Thursday, January 25, 2007

First a few old things I never posted:

Toward the end of Sartre's novel "The age of reason" there's an exchange between Mathieu, the protagonist, and Daniel, the unlikeable gay. Mathieu has gotten his mistress or part-time lover, Marcelle, pregnant, but after failing to secure the money for her abortion, he refuses to marry her. Daniel steps in and promises to marry Marcelle himself. “Homosexuals have always made excellent husbands—that’s well know,” says the homosexual.

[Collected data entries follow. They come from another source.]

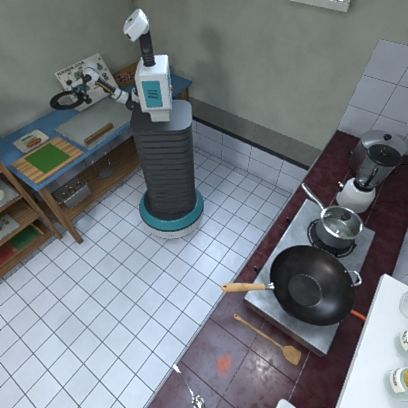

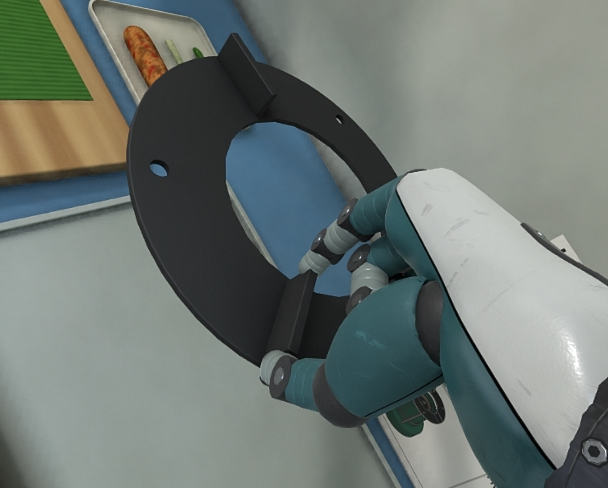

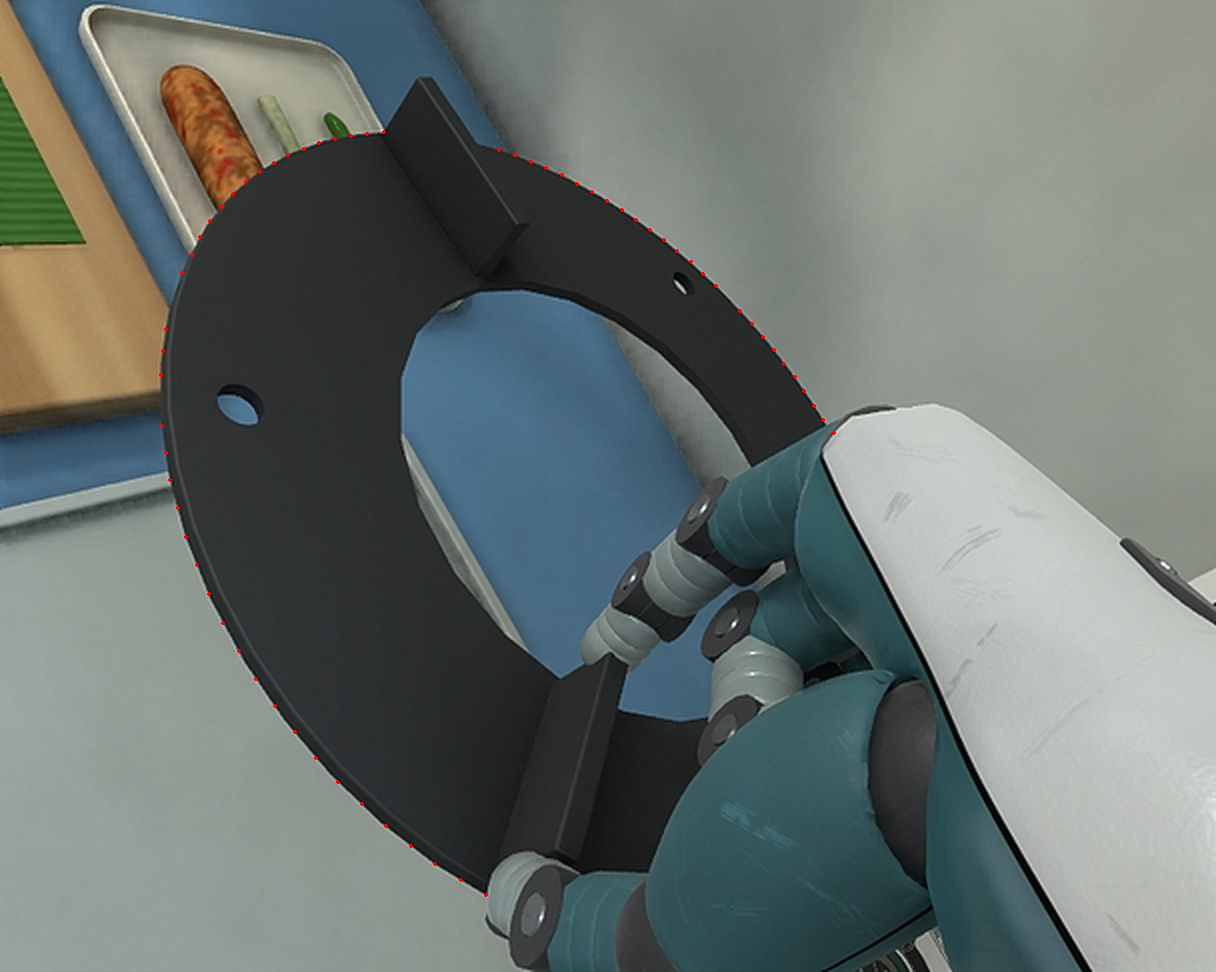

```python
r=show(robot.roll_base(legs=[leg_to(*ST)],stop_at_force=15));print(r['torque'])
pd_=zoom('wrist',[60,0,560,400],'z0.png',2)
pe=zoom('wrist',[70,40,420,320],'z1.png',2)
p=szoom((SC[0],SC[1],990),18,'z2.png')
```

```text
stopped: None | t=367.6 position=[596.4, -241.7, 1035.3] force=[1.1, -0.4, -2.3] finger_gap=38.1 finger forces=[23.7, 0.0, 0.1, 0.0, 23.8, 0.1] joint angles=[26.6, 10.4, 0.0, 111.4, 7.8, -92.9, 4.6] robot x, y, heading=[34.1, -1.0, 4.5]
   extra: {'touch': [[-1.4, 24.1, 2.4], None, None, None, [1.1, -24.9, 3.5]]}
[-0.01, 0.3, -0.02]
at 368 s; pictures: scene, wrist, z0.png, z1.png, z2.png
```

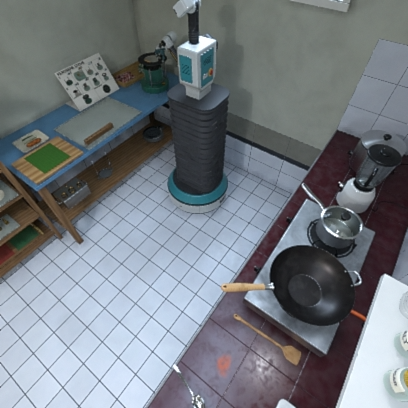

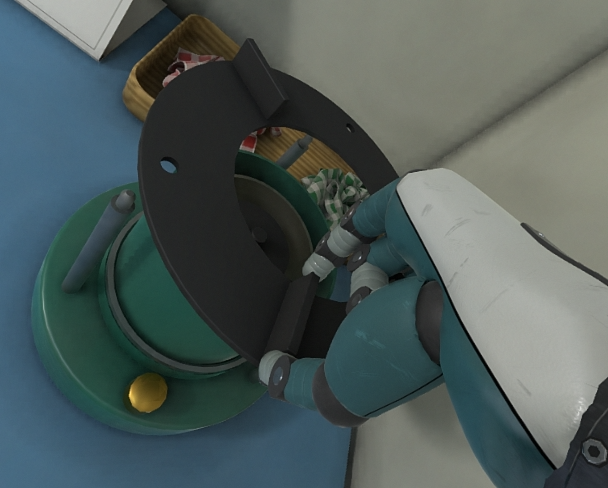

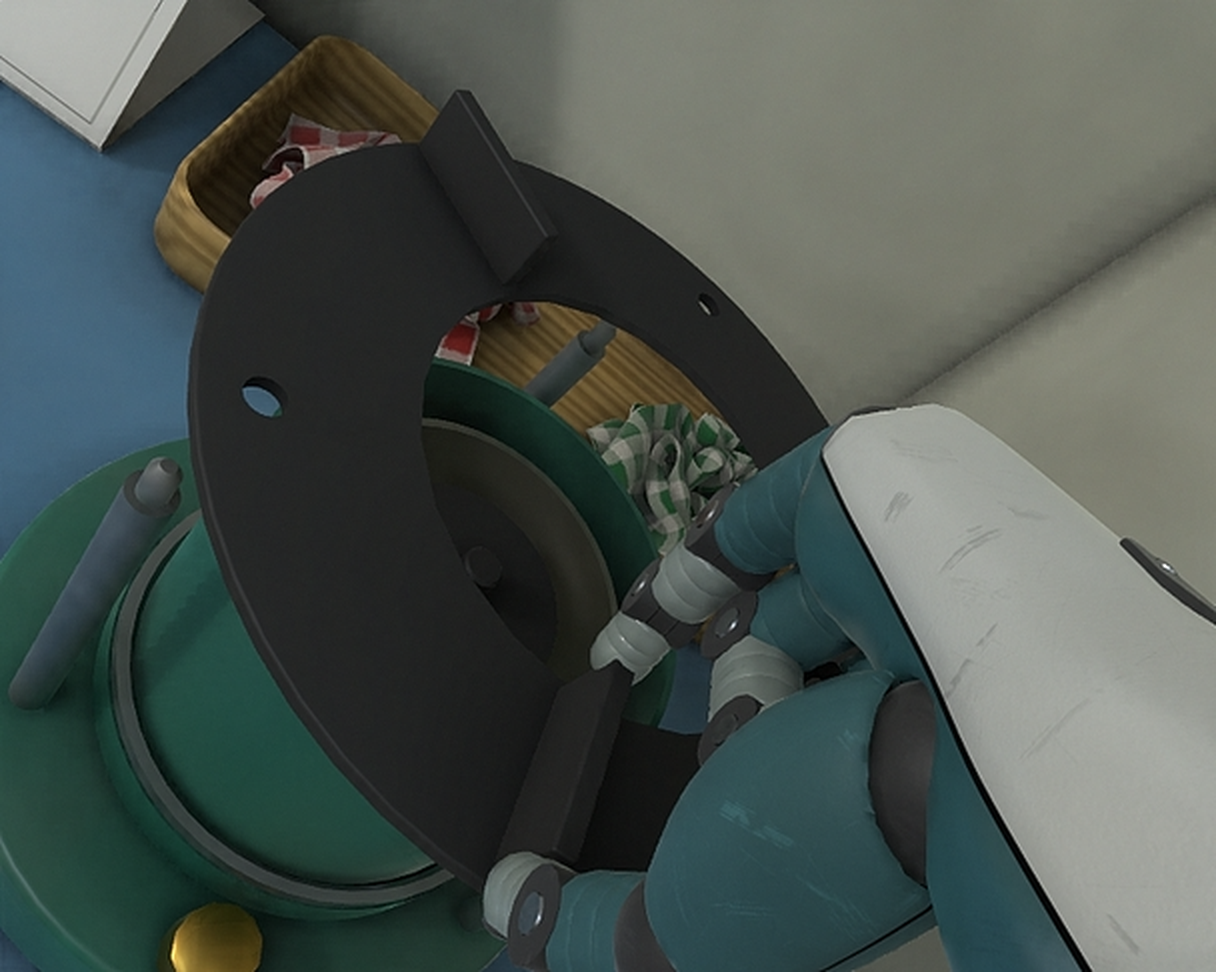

Then later, Mathieu says, “Look here, what you are is none of my business. Even now that you’ve told me about it. But there is one thing I should like to ask you: why are you ashamed?”

Daniel, the homosexual, responds, “ I am ashamed of being a homosexual because I am a homosexual. I know what you’re going to say: ‘If I were in your place, I wouldn’t stand any nonsense. I would claim my place in the sun, it’s a taste like any other,’ and so forth and so on. But that is all entirely off the mark. You say that kind of thing precisely because you are not a homosexual. All inverts are ashamed of being so, it’s part of their make-up.”

“But wouldn’t it be better--to accept the fact?”

Daniel replies, “You can say that to me, when you have accepted the fact that you’ve a swine. No. Homosexuals who boast of it or proclaim it or merely acquiesce—are dead men. Their very sense of shame has killed them. I don’t want to die that sort of death.”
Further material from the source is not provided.